Thursday, May 20, 2010

Nebula Awards

The Science Fiction Writers of America presented this year’s round of Nebula Awards and a few unrelated awards over the weekend in Cape Canaveral.  The winners were:

·         Novel:  Paolo Bacigalupi for The Windup Girl
·         Novella:  Kage Baker for The Women of Nell Gwynne’s (posthumously)
·         Novelette:  Eugie Foster for “Sinner, Baker, Fabulist, Priest: Red Mask, Black Mask, Gentleman, Beast”
·         Short Story: Kij Johnson for “Spar”
·         Ray Bradbury Award: Neill Blomkamp and Terri Tatchell for District 9
·         Andre Norton Award: Catherynne M. Valente for The Girl Who Circumnavigated Fairyland in a Ship of Her Own Making
·         Damon Knight Grand Master Award: Joe Haldeman
·         Author Emeritus: Neal Barrett Jr.
·         SFWA Service Award: Vonda N. McIntyre, Keith Stokes
·         SFWA Solstice Award: Tom Doherty, Terri Windling, Donald A. Wollheim (posthumously)

All of these awards deserve some talk, but I’m going to narrow my focus now to the Andre Norton Award because this year’s winner was such a game changer.  A few years ago Valente had just started making a living as a full time writer when her husband lost his job unexpectedly due to the recession.  A few months later, she decided to be innovative and daring.  She announced that she was writing a book that would only appear online, for free, with a donation button so that her readers could pay what they felt like for it, hoping to add at least a little extra cash to help pay the bills.  There was no editor involved, no agent, no publishing house.  Just Valente and her audience.  These sorts of projects are known as crowd funding, and until now they’ve received very little attention or recognition.  Not only did Valente find a significant audience for her work online, but she just won the premiere award for teen/young adult science fiction and fantasy in the country with it.  It is believed that hers is the first such work to win any major literary award.
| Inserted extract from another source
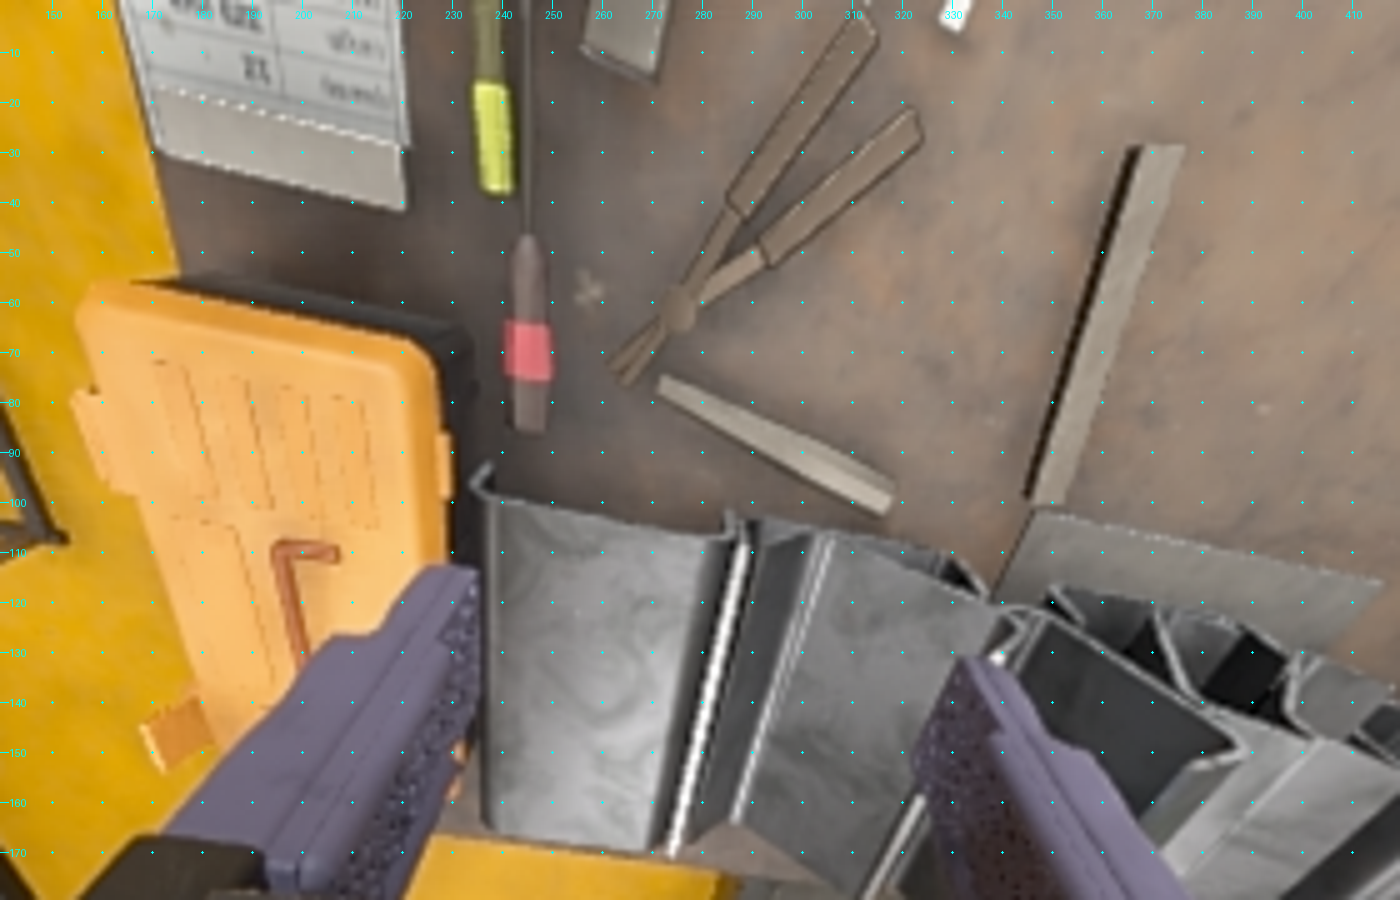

Not only is it interesting to see a crow funded project like this rewarded, but it’s also one of the rare times a self published work in any medium has been so successful and rewarded.  Valente, whether she set out to or not, has proved that the publishing world is changing.  Now, she herself has said that she does not think that agents, editors, and publishing houses are going to go away because the fill very needed roles.  But Fairyland has illustrated just how powerful the web is.  I should also point out that Valente had much better odds of pulling this off than the average joe doing crowd funding.  Valente was already a traditionally published author with several books under her belt when she started this project.  She had an established blog and a community of fellow bloggers to rely on to spread the word of her new book.  Most people don’t have that.

And while I’m going on about how publishing is changing, I’d also like to look at two of the Solstice Award Winners, which honors those who have had a significant impact on science fiction and fantasy.  Tom Doherty is the founder, President and Publisher of Tom Doherty Associates, LLC, which publishes books under the imprints Tor, Forge, Orb, Starscape and Tor Teens.  Now a subsidiary of Holtzbrinck Publishers, Tor is one of the largest publishers of SF/F, and has published more award winners in this category than any other house.  Mr. Doherty previously worked at the publisher at Ace, another premiere science fiction/fantasy publishing house.  Donald A. Wollheim helped develop Ace as a paperback science fiction house until starting his own house, DAW.  Both Ace and DAW are now owned by the Penguin Group.  As an editor, Wollheim worked with such giants as Marion Zimmer Bradley, Andre Norton, Ursula K. Le Guin, Phillip K. Dick, Robert Silverburg, and Jack Vance to name a few.  As a publisher, he started the careers of C. J. Cherryh, Tanith Lee, Jennifer Roberson, and Tadd Williams, again, to name a few.  Most infamously, he published an unauthorized edition of Tolkein’s Lord of the Rings while at Ace.  While later found to be illegal, this edition popularized Tolkein in the United States and helped to create a huge fantasy audience.  Mr. Wollheim passed away in 1990.  His daughter Elizabeth Wollheim is a current publisher with DAW.

Valente is also up for a Hugo award this year for her traditionally published novel Palimpset.  Bacigalupi’s Windup Girl and Cherie Priest’s Boneshaker (which I’ve reviewed here) are also nominated.  Those awards are currently in the voting process, and will be announced at Aussiecon 4 in Melbourne, Australia in September.  The Hugo is award by the World Science Fiction Society.

The Girl Who Navigated Fairyland in a Ship of Her Own Making will be published by Feiwel and Friends in May 2011, and upon the request of the publisher, the final act is no longer available online.